Пройдя через открытые ворота, они подошли к дому и остановились возле подъезда. Погодин огляделся. Ему показалось странным, что во дворе как-то уж очень тихо, будто день давно перевалил за полночь, и в доме царит глубокий сон. Однако это впечатление рассеял появившийся из-за угла дворник. Одет он был весьма странно, и шёл не вальяжной гражданской походкой, а по-военному, чуть ли не строевым шагом. Больничный, длинный не по размеру зелёный халат едва прикрывал хромовые офицерские сапоги, а на его плече лежали грабли. Странный дворник, поравнявшись с художниками, бесцеремонно прощупал их взглядом и проследовал, как ни в чём не бывало, дальше.
Живописцы, не понимая, что это могло бы означать, молча переглянулись. Дворник, дойдя до конца дома, обернулся и, плутовато улыбнувшись, в мгновение скрылся в переулке. И, что удивительно, как только этот странный тип исчез, сразу же во дворе закипела жизнь. На улице появились люди, повылезли из своих укрытий собаки и кошки, в беседке, как обычно, старцы застучали в домино. Из открытых окон послышались голоса и музыка из радиоприёмников.
Художники зашли в подъезд.
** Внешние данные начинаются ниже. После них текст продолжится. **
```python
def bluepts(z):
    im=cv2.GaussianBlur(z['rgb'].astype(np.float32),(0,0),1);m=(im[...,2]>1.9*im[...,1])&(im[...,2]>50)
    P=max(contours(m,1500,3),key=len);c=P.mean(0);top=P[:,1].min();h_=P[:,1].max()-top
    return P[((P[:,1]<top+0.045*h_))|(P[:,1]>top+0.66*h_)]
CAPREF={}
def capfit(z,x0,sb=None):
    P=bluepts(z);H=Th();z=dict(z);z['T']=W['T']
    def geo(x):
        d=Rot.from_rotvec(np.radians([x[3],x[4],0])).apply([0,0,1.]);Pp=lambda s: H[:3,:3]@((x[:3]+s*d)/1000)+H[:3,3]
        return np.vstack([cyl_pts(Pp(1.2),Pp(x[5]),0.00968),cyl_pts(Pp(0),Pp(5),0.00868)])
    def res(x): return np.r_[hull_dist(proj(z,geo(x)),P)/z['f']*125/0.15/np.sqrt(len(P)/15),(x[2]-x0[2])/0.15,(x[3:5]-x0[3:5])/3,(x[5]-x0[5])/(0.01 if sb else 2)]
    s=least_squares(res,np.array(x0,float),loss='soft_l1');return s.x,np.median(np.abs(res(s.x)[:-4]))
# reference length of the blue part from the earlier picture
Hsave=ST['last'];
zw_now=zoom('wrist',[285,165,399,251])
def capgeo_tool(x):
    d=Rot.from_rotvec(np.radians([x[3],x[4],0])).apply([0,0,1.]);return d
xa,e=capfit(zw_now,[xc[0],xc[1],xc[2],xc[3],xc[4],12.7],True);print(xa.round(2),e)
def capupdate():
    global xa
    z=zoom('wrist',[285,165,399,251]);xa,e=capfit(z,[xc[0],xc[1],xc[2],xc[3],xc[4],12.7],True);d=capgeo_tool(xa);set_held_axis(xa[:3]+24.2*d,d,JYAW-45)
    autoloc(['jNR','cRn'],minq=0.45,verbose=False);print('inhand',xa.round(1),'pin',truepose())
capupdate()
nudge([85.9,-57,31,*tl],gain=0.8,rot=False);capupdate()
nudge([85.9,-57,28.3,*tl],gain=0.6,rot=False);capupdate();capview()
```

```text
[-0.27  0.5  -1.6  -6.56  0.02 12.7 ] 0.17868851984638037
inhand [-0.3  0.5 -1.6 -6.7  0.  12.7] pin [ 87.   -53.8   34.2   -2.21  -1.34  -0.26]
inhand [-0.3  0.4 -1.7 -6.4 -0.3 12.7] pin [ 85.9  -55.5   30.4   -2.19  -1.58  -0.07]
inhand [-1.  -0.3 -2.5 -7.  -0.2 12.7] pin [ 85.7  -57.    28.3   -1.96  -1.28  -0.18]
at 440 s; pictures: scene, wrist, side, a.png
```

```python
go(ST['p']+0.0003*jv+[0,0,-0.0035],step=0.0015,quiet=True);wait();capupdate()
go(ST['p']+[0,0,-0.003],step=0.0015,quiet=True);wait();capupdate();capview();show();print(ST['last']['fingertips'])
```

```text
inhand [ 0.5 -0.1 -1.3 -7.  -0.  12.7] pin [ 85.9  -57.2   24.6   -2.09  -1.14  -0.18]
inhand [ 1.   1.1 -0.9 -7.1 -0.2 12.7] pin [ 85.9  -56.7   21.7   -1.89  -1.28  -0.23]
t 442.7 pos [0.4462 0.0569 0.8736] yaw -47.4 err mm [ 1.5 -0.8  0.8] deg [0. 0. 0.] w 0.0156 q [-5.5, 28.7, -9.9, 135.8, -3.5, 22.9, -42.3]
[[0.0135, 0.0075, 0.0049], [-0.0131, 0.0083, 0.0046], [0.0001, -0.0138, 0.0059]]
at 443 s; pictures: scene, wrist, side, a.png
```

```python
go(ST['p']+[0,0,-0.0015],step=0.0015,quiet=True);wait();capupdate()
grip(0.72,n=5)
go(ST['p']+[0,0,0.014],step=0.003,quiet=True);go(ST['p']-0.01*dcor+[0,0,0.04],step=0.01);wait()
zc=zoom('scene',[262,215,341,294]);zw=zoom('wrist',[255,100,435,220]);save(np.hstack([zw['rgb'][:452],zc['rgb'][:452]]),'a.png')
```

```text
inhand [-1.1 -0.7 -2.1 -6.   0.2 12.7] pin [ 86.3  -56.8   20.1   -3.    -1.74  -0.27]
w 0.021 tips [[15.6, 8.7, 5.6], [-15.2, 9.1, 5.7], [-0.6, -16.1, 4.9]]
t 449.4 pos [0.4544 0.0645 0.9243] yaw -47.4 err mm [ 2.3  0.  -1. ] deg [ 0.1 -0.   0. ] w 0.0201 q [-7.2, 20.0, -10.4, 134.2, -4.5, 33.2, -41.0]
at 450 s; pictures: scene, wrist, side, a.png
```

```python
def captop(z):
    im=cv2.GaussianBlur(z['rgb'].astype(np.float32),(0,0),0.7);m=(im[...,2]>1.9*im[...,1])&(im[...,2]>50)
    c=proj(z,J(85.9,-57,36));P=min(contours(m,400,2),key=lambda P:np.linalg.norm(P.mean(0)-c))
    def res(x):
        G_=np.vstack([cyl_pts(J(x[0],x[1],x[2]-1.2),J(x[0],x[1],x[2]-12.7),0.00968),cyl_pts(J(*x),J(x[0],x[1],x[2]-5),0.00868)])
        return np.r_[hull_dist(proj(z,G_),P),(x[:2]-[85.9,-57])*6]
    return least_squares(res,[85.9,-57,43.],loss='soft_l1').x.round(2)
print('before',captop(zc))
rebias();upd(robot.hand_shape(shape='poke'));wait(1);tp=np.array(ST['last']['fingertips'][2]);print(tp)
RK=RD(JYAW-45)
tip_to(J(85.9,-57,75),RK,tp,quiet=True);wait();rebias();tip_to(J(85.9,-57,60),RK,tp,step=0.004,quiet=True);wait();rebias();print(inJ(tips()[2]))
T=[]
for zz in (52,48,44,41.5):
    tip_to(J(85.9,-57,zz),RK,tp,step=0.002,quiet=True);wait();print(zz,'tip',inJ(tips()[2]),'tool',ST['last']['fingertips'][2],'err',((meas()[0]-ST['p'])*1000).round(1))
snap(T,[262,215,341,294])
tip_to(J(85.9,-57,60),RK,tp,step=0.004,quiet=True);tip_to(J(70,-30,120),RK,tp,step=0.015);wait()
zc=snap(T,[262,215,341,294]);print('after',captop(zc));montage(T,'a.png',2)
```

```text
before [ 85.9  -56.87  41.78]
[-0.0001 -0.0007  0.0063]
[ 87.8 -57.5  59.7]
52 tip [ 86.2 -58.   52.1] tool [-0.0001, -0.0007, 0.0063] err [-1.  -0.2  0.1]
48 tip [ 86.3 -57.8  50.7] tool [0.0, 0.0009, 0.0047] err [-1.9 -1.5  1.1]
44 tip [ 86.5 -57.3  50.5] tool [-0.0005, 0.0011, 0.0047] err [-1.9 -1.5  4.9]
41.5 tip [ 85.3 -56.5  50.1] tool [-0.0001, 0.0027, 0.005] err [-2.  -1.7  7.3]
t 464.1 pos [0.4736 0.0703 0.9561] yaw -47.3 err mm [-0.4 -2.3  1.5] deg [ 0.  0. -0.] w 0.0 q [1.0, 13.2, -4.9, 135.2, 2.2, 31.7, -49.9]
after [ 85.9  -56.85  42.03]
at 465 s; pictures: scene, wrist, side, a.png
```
Справа от лестницы, ведущей к квартирам, находилась массивная ржавая дверь. На ней крупным печатным шрифтом, как на плакате, была выведена надпись: «Вход в убежище».
— Вот моя обитель, — сказал Погодин.
Отворив со скрипом громоздкую дверь, художники спустились по крутым ступеням в подвал. Ступив на бетонный пол, пошли по длинному коридору. Мрачноватое подземелье освещал тусклый свет лампочек, протянувшихся заляпанной гирляндой по влажному потолку.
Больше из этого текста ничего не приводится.